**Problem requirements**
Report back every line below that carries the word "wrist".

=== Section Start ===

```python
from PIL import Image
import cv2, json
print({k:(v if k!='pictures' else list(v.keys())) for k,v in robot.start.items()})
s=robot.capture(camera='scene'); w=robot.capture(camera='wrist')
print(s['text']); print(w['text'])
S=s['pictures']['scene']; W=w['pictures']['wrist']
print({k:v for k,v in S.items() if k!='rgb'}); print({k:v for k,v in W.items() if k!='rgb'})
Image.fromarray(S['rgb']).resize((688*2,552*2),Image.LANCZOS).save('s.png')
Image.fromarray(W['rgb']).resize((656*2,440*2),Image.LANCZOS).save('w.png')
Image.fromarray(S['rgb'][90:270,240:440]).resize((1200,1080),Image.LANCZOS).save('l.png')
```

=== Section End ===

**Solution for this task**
s=robot.capture(camera='scene'); w=robot.capture(camera='wrist')
S=s['pictures']['scene']; W=w['pictures']['wrist']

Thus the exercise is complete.